Halelulja, old-school-displays, here I come!!

/ Frits 

You only need to connect the I2C bus wire pins (SDA and SCL) of your microcontroller to each of the PFC8574 chips corresponding SDA and SCL pins and then you need some pull-up resistors on both the wires (I used 82k resistors for my LEGO compatible sensor).

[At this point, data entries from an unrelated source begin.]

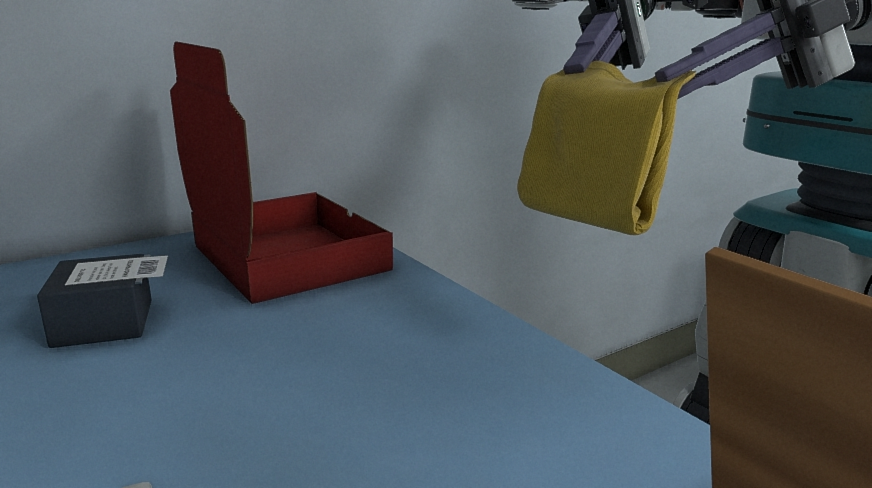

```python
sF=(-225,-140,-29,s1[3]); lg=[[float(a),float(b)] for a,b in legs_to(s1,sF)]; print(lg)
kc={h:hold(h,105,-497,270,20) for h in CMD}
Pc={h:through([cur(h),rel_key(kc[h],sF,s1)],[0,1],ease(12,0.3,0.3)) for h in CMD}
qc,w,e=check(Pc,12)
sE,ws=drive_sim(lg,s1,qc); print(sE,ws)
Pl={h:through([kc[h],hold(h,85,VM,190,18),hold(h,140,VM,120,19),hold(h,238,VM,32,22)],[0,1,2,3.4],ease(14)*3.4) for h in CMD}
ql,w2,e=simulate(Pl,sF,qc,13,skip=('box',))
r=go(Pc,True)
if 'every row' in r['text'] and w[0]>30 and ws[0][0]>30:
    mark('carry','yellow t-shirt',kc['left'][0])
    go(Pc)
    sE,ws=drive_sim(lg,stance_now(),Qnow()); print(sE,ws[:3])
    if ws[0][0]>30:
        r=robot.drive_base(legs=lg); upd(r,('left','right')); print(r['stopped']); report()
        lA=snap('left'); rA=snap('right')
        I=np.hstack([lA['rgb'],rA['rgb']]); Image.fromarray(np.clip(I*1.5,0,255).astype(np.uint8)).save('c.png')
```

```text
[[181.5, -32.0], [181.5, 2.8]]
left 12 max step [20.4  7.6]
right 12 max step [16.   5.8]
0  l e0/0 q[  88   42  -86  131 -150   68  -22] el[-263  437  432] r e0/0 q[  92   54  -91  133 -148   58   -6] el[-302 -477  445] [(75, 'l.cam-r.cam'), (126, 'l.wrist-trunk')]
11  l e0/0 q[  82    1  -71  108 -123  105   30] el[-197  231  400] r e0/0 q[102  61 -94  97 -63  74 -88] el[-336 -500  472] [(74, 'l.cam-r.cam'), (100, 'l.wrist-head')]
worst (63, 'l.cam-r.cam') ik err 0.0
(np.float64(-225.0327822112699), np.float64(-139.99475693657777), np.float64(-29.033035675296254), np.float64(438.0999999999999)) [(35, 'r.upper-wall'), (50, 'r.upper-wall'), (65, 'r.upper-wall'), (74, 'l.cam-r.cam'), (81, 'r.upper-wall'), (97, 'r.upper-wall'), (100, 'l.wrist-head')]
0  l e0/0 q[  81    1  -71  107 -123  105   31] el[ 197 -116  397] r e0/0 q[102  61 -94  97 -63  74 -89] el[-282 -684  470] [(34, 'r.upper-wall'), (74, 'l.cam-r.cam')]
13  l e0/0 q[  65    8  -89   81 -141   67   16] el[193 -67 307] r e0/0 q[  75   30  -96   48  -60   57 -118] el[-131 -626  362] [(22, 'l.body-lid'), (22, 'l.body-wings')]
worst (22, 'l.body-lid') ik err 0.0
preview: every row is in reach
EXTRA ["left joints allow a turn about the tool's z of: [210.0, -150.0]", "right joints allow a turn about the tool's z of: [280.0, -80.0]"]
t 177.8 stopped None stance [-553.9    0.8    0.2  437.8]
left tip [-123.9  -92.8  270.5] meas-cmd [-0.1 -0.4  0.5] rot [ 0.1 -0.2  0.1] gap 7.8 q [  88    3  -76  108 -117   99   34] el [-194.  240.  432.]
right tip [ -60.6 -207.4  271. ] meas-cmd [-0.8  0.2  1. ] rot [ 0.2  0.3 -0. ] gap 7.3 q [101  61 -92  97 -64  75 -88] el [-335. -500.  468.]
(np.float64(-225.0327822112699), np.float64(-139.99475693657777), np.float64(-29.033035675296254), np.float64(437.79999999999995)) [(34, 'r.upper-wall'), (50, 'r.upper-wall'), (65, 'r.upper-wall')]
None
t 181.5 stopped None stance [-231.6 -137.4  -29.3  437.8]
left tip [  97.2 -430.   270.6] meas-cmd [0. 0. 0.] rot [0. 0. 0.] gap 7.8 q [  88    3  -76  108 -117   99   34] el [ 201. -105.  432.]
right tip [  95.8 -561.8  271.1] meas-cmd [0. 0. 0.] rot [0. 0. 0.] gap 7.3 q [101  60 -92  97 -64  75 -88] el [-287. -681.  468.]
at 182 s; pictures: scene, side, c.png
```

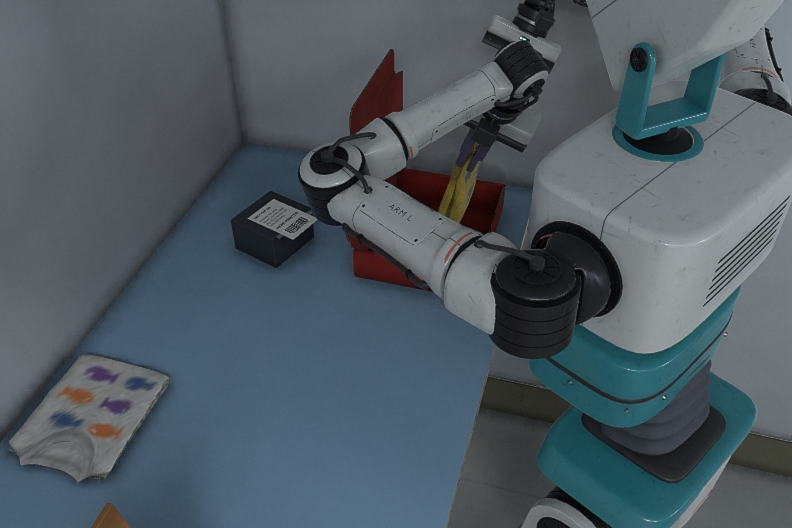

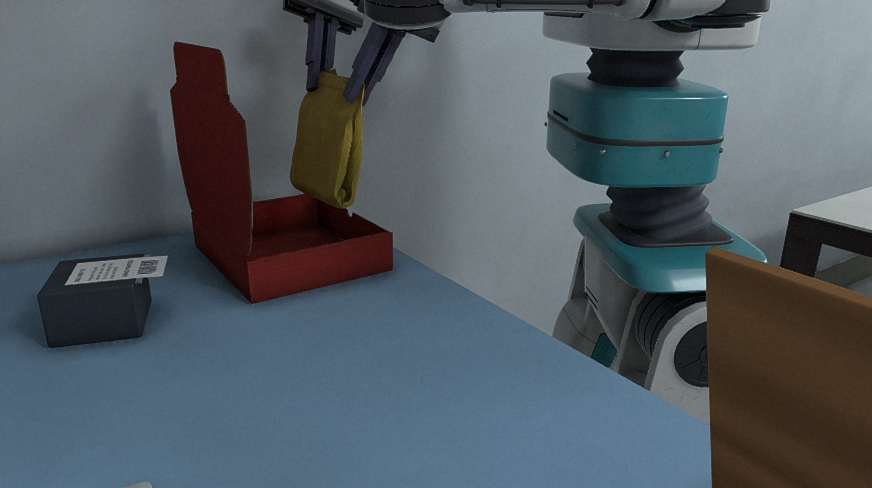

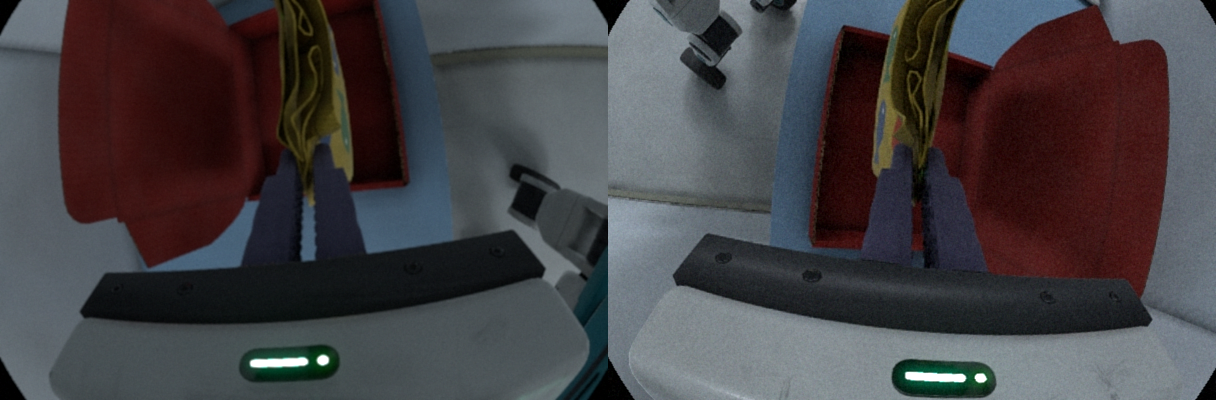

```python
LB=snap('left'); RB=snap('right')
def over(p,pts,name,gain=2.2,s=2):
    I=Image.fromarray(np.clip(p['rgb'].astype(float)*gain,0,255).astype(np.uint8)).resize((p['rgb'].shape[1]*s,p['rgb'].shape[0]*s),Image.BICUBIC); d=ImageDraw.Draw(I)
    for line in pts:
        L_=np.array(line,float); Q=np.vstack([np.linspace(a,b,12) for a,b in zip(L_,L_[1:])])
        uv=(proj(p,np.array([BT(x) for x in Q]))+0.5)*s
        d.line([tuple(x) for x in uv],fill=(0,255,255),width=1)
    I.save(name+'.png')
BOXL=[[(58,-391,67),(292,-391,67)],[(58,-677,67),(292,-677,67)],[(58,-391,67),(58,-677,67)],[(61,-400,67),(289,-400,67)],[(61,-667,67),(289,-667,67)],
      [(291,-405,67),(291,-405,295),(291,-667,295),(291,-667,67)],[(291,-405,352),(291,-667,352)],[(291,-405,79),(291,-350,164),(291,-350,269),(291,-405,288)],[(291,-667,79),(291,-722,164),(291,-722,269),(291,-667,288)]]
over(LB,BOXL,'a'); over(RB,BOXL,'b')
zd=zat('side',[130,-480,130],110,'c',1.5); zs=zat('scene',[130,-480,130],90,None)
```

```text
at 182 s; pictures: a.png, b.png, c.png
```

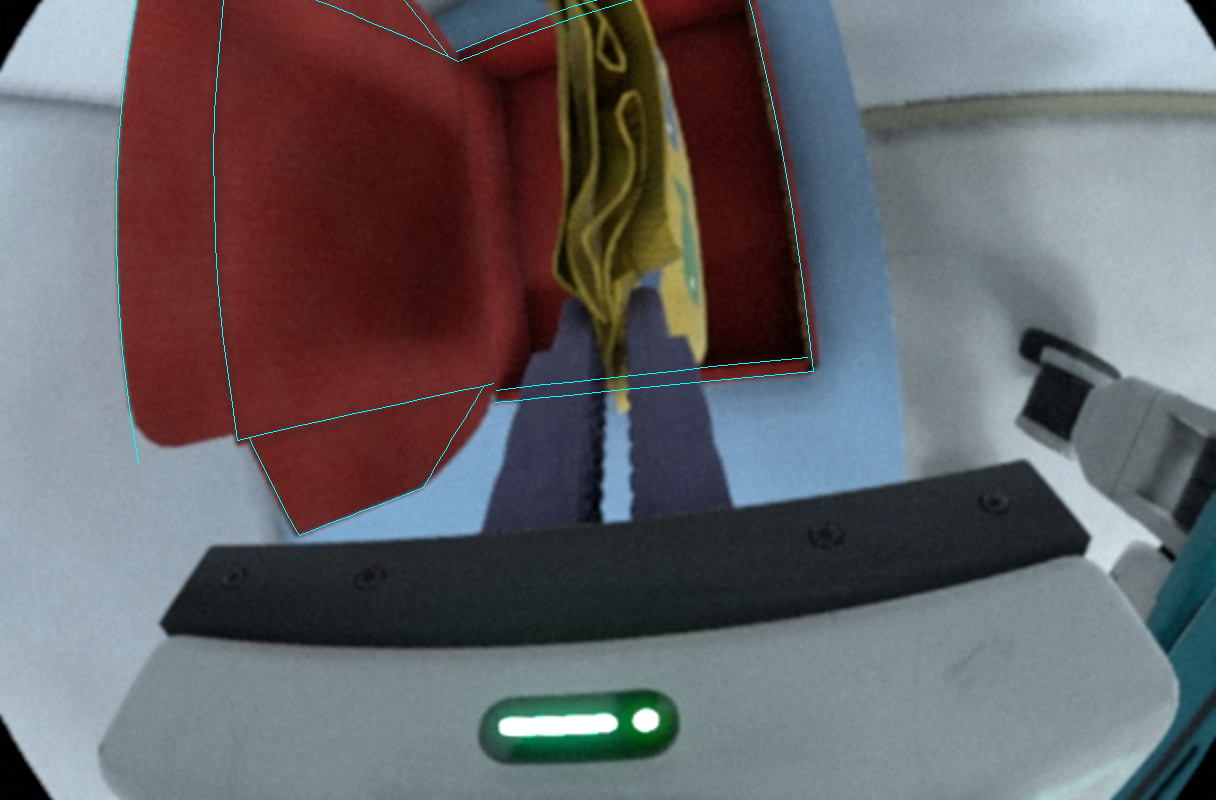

This means you can control eight LED segments (plus any other I2C hardware not using the same fixed address prefix as the PCF8574) with just two pins on the microcontroller. By combining the segment drivers JKA mentioned with the PCF8574 chips, you can control as much as 32 LED segments so a scrolling effect would be in its place :-).

- Jimmy

You could do that... Or you could get yourself a handfull of 4511 chips. It's a display driver that can convert a 4-bit number to the signals a 7-segment display needs. It has build-in latches to keep digit on the display, even if you turn off or change the input. What you do is:

 Connect the 4-bit input of 4 4511s to bit 0-3. Bit 4-7 is connected to the EL inputs of the 4 chips, one for each input. You then do:

Set the first digit on pin 0-3, set bit 4 low and 5-7 high to turn EL low on the first chip and high on the other three.  This will make the first display show the digit. Then you turn bit 4 high. This will store the digit in the latches of the 4511. Then you select the next digit on bit 0-3, bit 5 low and 4,6,7 high. Then turn bit 5 high to store the second digit on the second display etc. Did this make sense? The bottom line is, that by using some external drivers, you can connect 4 displays to an 8-bit output, instead of just 1. Read about the 4511 here: http://www.doctronics.co.uk/pdf_files/4511.pdf

That's good to know. I just bought a few of those 4511's to let me drive digital displays, but I didn't realize that I don't even have to send signals to each one all the time. So you need a total of 4 pins + number of displays. That's an improvement, but it still seems like a lot. Still, I guess to get the pin usage even lower, you'd need to have something smarter in between, like that I2C chip.